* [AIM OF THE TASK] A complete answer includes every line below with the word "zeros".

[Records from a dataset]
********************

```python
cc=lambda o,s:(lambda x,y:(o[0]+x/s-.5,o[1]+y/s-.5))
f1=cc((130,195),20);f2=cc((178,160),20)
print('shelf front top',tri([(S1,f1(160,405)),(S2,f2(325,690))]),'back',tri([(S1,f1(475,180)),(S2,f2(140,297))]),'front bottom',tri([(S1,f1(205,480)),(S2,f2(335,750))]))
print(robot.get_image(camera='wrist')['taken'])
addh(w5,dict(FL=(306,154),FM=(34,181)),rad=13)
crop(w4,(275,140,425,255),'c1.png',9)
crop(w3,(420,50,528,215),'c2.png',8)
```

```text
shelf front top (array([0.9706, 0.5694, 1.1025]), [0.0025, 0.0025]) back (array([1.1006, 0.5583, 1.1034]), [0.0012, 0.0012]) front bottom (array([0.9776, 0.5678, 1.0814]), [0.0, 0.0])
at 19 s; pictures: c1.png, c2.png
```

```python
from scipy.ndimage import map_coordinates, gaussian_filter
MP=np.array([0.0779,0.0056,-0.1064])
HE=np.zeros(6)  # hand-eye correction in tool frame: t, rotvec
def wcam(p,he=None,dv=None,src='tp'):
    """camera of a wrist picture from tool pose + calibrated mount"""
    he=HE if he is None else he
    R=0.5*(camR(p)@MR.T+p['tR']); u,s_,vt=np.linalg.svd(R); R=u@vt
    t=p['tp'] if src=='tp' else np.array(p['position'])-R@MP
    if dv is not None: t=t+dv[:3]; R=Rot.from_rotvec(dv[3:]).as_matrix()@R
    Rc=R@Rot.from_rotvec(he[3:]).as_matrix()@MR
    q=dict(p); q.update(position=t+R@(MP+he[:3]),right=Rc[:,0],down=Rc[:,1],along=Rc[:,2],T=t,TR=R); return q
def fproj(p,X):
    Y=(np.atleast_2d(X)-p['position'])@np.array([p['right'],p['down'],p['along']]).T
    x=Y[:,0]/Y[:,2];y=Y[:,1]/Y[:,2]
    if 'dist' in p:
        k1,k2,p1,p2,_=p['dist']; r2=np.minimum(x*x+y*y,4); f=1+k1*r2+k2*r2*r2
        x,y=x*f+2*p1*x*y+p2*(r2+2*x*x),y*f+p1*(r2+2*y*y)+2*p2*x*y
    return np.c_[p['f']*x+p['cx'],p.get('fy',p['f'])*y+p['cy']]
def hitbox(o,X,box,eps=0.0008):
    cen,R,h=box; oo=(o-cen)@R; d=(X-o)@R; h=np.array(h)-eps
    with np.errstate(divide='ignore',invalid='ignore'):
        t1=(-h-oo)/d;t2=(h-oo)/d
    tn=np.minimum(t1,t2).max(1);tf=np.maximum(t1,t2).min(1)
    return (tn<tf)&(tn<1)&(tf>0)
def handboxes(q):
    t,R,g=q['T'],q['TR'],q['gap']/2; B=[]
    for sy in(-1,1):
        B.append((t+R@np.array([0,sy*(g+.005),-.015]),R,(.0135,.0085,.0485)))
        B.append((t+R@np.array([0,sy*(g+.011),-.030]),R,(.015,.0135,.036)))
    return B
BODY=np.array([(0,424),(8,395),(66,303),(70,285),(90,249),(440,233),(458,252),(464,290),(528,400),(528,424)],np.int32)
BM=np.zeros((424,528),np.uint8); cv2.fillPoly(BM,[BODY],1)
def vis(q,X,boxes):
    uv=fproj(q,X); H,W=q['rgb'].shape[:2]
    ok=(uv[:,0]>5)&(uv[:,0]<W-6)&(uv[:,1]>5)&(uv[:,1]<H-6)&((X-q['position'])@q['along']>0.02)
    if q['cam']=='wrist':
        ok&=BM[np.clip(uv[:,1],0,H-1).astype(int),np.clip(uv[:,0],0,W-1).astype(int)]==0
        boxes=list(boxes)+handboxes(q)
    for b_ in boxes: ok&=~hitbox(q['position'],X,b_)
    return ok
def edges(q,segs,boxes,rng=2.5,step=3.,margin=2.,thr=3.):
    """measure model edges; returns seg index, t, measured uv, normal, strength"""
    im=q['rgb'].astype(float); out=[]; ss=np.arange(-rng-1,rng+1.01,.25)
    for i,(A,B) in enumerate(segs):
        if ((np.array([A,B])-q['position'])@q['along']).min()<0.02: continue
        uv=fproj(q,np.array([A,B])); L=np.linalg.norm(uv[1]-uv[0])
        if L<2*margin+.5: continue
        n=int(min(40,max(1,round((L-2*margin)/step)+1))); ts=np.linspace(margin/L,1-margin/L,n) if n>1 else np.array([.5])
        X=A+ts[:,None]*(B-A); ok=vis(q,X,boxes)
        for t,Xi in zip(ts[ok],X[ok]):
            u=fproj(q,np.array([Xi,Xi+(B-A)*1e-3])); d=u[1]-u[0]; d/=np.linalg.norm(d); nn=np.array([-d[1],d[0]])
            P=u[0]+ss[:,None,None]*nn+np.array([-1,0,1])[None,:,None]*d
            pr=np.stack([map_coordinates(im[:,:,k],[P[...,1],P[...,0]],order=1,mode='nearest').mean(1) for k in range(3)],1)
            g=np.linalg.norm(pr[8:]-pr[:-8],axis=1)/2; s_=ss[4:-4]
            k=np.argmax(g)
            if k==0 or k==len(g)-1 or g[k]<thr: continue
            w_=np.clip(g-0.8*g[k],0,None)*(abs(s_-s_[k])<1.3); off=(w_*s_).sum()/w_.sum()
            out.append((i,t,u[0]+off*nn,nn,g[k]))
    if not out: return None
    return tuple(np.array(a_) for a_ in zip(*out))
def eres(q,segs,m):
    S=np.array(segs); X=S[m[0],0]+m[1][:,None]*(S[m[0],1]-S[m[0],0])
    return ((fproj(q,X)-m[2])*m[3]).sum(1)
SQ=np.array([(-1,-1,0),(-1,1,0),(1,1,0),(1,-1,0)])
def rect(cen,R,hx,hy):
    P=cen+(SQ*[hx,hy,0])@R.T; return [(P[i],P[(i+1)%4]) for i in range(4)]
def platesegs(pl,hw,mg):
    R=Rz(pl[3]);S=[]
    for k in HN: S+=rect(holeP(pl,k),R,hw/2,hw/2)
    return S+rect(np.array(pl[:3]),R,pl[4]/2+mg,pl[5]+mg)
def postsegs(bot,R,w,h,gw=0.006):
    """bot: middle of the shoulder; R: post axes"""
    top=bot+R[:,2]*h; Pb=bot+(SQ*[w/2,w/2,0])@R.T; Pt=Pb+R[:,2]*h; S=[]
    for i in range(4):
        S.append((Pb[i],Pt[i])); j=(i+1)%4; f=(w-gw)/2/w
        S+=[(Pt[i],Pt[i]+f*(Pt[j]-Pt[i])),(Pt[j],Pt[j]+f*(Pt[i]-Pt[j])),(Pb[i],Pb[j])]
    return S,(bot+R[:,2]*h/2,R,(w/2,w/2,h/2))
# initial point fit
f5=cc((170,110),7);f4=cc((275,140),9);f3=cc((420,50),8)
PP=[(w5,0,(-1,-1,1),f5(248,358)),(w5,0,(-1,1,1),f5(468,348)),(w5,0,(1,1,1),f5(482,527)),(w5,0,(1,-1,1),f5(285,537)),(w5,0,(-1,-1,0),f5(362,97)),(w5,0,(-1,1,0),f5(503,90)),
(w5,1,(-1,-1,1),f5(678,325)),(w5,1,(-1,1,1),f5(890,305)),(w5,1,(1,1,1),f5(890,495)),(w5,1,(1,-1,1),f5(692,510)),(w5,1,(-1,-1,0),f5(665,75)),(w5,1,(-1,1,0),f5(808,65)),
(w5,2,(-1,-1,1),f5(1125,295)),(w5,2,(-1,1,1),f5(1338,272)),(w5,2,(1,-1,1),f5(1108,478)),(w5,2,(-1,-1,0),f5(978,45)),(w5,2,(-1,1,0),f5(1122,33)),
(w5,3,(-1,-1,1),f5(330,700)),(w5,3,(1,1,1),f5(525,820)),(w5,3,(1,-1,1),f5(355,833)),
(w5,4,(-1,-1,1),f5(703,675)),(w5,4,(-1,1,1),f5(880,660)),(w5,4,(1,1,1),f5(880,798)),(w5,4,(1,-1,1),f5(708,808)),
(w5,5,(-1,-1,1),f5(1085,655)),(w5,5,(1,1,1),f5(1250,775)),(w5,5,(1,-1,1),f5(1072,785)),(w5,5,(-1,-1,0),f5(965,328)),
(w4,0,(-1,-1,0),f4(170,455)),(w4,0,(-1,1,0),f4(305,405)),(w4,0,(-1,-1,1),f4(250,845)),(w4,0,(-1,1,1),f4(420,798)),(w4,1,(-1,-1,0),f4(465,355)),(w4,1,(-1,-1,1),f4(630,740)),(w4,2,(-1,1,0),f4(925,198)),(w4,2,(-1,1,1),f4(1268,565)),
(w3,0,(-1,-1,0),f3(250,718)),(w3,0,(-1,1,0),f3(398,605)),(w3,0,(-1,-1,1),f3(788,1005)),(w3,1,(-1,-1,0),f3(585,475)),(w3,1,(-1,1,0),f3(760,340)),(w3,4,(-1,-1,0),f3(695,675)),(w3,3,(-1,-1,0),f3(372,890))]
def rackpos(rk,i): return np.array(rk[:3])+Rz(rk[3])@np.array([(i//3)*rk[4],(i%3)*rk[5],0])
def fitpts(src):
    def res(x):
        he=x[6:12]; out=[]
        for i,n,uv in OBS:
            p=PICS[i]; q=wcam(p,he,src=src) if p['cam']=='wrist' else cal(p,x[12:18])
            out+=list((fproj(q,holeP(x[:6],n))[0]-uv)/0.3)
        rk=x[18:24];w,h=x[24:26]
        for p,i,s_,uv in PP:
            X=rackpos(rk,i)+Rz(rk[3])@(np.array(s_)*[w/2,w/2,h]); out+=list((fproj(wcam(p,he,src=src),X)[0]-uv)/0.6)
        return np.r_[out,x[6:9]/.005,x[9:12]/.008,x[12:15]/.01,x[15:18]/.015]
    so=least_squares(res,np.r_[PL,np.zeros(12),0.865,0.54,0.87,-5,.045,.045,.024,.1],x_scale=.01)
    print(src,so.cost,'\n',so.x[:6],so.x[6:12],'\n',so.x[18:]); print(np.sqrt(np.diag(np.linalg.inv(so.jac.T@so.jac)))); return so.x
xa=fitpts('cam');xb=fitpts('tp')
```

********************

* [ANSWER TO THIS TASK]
HE=np.zeros(6)  # hand-eye correction in tool frame: t, rotvec
BM=np.zeros((424,528),np.uint8); cv2.fillPoly(BM,[BODY],1)
    so=least_squares(res,np.r_[PL,np.zeros(12),0.865,0.54,0.87,-5,.045,.045,.024,.1],x_scale=.01)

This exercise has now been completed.